Integration site analysis of viral vectors with (nr)LAM-PCR

The identification of viral vector flanking genomic sequences is performed with linear amplification mediated PCR (LAM-PCR) as described in Schmidt et. al 2007. Optionally, non-restrictive variant of LAM-PCR (nrLAM-PCR) is applied (Gabriel et al. 2009, Paruzynski et al. 2010).

For LAM-PCR, flanking sequences are amplified by linear PCR using biotinylated primers hybridizing to vector sequences (e.g. 3-prime region of the long terminal repeat (LTR) of the vector). Subsequent steps involve magnetic capture of the biotinylated PCR products, hexanucleotide priming by Klenow polymerase for double strand DNA synthesis and restriction digest using e.g. MluCI and MseI. After digestion, a double-stranded sequence adaptor (linker cassette) carrying a molecular barcode is ligated to the restricted DNA. Also for nrLAM-PCR two linear PCR amplification steps with a vector specific biotinylated primer is used. Subsequent steps involve magnetic capture of the biotinylated PCR products and ligation of a single stranded linker cassette carrying a molecular barcode. For both methods, LAM-PCR and nrLAM-PCR, the ligated PCR product is used as template in an exponential PCR using biotinylated vector- and adaptor-specific primers. Magnetic capture of the biotinylated PCR-products is performed before reamplification with nested vector- and adaptor-specific primers in a second exponential PCR step.

LAM-PCR amplicons are regularly sequenced on the MiSeq instrument (Illumina) after sample preparation for high-throughput sequencing. Therefore, an additional PCR with special fusion-primers carrying MiSeq specific sequencing adaptors is performed. DNA barcoding is used to allow parallel sequencing of multiple samples in a single sequencing run.

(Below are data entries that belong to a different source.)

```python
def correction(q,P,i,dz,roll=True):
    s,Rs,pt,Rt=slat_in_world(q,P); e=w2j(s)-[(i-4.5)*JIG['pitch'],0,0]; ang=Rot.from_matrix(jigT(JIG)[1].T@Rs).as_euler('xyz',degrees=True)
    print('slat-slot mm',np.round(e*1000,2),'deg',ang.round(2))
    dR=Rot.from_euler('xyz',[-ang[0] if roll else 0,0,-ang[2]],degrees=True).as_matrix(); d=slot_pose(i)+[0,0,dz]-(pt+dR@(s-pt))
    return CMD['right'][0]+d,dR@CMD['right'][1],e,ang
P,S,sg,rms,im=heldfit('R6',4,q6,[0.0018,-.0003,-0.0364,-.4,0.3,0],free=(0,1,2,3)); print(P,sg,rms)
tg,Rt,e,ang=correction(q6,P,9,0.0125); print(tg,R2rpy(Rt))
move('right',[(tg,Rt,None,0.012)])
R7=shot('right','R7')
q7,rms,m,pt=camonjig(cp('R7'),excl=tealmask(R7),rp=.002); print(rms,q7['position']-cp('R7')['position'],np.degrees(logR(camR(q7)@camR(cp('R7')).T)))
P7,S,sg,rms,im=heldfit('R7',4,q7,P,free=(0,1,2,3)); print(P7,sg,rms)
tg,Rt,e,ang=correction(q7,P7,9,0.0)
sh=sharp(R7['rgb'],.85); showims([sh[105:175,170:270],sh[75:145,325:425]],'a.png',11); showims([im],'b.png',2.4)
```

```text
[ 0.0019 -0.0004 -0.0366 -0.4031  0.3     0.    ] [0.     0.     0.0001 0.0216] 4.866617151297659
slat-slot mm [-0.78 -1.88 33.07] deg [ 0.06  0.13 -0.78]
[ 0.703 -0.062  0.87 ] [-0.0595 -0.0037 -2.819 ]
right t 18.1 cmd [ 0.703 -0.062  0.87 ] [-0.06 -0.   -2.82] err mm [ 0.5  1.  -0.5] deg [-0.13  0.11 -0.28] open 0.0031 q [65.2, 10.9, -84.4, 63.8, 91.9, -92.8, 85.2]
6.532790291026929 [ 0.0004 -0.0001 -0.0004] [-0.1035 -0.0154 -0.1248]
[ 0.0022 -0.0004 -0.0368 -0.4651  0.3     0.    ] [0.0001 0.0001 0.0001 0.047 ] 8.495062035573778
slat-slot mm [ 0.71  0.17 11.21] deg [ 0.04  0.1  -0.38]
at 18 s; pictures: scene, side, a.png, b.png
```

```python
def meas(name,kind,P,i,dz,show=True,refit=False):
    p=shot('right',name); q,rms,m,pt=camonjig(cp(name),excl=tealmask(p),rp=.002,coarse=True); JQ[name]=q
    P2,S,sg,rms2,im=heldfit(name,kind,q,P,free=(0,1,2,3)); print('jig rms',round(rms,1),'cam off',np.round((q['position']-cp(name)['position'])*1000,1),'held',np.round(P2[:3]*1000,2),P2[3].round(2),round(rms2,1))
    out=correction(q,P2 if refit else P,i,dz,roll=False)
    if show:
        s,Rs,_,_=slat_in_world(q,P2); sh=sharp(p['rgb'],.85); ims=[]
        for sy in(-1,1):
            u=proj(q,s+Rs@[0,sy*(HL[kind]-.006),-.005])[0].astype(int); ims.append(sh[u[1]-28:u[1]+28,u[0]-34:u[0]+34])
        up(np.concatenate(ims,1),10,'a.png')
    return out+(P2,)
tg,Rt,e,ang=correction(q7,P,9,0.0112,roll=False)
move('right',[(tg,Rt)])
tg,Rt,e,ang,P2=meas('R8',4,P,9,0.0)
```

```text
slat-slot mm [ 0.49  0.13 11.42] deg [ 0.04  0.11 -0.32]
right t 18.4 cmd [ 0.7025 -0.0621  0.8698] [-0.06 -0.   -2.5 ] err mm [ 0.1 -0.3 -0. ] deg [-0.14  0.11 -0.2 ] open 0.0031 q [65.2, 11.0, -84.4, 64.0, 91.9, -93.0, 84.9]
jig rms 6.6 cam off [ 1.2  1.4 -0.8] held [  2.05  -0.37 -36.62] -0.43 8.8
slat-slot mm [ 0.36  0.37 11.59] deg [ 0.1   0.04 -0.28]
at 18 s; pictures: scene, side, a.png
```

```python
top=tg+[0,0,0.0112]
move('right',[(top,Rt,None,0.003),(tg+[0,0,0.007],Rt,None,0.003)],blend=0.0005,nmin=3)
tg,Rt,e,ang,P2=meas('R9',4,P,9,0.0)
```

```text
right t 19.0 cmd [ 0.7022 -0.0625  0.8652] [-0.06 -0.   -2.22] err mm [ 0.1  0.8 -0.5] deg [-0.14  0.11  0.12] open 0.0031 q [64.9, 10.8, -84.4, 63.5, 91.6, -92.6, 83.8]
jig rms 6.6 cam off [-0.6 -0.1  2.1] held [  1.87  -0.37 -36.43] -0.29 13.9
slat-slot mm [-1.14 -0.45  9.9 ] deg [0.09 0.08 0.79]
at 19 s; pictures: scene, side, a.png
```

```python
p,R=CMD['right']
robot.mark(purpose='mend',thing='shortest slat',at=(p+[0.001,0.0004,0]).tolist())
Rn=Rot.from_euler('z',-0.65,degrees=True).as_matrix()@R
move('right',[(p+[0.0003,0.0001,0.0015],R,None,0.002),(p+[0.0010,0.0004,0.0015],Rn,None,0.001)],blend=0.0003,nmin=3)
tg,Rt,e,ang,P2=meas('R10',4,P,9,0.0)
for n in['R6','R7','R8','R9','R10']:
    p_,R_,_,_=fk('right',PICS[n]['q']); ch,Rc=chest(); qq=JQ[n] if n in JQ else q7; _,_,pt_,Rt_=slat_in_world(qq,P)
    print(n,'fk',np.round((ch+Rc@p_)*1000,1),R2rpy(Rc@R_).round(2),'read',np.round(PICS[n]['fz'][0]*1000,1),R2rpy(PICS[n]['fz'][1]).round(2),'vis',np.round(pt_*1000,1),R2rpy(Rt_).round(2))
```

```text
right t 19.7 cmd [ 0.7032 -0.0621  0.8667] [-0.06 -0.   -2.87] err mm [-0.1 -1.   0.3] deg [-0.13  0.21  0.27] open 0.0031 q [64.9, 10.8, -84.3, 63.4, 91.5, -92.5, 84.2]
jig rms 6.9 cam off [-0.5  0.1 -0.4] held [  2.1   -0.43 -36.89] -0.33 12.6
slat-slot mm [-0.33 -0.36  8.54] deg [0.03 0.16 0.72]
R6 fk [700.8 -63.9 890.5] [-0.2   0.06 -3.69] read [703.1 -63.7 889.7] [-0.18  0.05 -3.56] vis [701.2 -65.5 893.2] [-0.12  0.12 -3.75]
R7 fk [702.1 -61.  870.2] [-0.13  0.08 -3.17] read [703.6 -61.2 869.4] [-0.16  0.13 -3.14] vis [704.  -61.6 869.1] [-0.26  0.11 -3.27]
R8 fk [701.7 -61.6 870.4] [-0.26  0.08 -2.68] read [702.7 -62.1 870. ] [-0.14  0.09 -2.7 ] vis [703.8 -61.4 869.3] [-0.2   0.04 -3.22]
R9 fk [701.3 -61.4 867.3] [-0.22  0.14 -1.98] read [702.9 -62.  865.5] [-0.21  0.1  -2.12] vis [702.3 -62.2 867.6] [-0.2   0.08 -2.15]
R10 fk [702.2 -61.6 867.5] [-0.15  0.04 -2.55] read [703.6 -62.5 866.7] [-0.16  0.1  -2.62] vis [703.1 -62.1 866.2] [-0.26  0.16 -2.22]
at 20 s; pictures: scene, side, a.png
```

Raw sequence data are trimmed according to sequence quality (Phred 30). Only sequences carrying correct barcodes (linker cassette barcode, sequencing adapter barcodes) are further analyzed. Our (semi-) automated bioinformatical data mining pipeline is used to analyze the data according to your needs (Arens et al. 2012 and unpublished).

Publications:

  1. Schmidt M, Schwarzwaelder K, Bartholomae CC, Zaoui K, Ball C, Pilz I, Braun S, Glimm H, von Kalle C: High-Resolution Insertion Site Analysis by Linear Amplification-Mediated PCR (LAM-PCR). Nature Methods. 4, 1051-1057, 2007.
  2. Gabriel R, Eckenberg R, Paruzynski A, Bartholomae C, Nowrouzi A, Arens A, Howe SJ, Recchia A, Cattoglio C, Wang W, Faber K, Schwarzwaelder K, Kirsten R, Deichmann A, Ball CR, Balaggan KS, Yáñez-Muñoz RJ, Ali RR,  Gaspar HB, Biasco L, Aiuti A, Cesana D, Montini E, Naldini L, Cohen-Haguenauer O, Mavilio F, Thrasher AJ, Glimm H, von Kalle C, Saurin W, Schmidt M. Comprehensive genomic access to vector integration in clinical gene therapy. Nature Medicine. 15, 1431-1436, 2009.
  3. Paruzynski A, Arens A, Gabriel R, Bartholomae CC, Scholz S, Wang W, Wolf S, Glimm H, Schmidt M, von Kalle C: Genome-wide high-throughput integrome analyses by nrLAM-PCR and next-generation sequencing. Nature Protocols. 5, 1379-1395, 2010.
  4. Arens A, Appelt JU, Bartholomae CC, Gabriel R, Paruzynski A, Gustafson D, Cartier N, Aubourg P, Deichmann A, Glimm H, von Kalle C, Schmidt M: Bioinformatic clonality analysis of next-generation sequencing-derived viral vector integration sites. Human Gene Therapy Methods. 23, 111-118, 2012.